A setting of "The Lamb", a poem by William Blake (1757-1827). Composed in 2008 for my daughter and several of her friends to sing at Old West Church in 2008, it was performed again at Old West in 2022. This performance is from the Vermont College of Fine Arts choral workshop at Susquehana University in January 2024, Rob Frankenberry pianist and conductor.
This is my "Sonata in one movement" completed in 1989. Arguably my most successful work, performances include one by Fenwick Smith and Sally Pinkas. This piece was also honorable mention on for Prairie Home Companion's "Talent from Towns Under 2000" and was featured on their website for several years. This performance features me on flute at the Vermont Composer's Consortium Festival in 1991.

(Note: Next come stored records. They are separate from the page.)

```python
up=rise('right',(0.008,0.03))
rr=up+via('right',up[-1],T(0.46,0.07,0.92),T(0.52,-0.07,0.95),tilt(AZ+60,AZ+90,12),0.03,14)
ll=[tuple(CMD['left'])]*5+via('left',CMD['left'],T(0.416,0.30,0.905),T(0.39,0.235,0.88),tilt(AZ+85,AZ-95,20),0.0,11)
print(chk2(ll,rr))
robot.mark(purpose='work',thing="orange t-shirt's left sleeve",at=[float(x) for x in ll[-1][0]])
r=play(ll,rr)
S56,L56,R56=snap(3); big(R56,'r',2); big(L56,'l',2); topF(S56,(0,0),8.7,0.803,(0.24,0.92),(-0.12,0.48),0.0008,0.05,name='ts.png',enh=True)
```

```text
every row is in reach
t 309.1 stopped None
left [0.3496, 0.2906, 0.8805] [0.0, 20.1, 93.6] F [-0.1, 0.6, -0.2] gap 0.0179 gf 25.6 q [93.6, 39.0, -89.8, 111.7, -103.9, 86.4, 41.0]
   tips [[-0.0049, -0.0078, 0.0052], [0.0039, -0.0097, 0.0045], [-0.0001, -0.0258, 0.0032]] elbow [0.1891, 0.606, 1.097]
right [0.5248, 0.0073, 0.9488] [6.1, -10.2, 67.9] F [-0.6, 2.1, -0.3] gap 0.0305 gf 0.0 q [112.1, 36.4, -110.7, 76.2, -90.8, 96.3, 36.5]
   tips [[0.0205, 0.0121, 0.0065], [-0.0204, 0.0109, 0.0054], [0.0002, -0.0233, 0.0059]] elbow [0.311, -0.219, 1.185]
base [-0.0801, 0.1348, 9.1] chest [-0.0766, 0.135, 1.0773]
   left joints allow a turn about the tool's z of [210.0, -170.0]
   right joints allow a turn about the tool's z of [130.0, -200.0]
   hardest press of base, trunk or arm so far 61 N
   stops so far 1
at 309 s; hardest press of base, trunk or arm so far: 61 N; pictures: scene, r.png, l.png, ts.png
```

Something fun - here's an old piece of mine from the 90's. While its
most likely not playable by an individual pianist, it is playable on a
midi piano. More specifically a Yamaha baby grand at Susquehanna
University that is equipped to play midi files like an updated player
piano! This is not a Tango in the Argentine sense so much as a highly
stylized piece that evokes some of the rhythmic elements. I built it on
what I call an "artificial harmonic series" where each ascending
interval is a half step smaller (P5, d5, P4, M3, m3, M2, m2). I found
the complete pencil manuscript in an old notebook the other day.
At the VCFA Music Composition residency last January, Devin Barone, the
assistant program director, was getting into this midi piano in a big
way. I rushed back to my dorm room and managed to dig a version of this
piece off my hard drive (probably Finale 3.7.2!) and quickly gussied up
a midi file. Devin got it running on the Yamaha, and my advisor Roger
Zahab stuck his IPhone on the piano and grabbed a fast and dirty
recording that turned out better than I could have expected.
Never thought I'd ever hear this thing....
"My God! What has sound got to do with music! Why can't music go out in
the same way it comes in to a man, without having to crawl over a fence
of sounds, thoraxes, catguts, wire, wood, and brass?"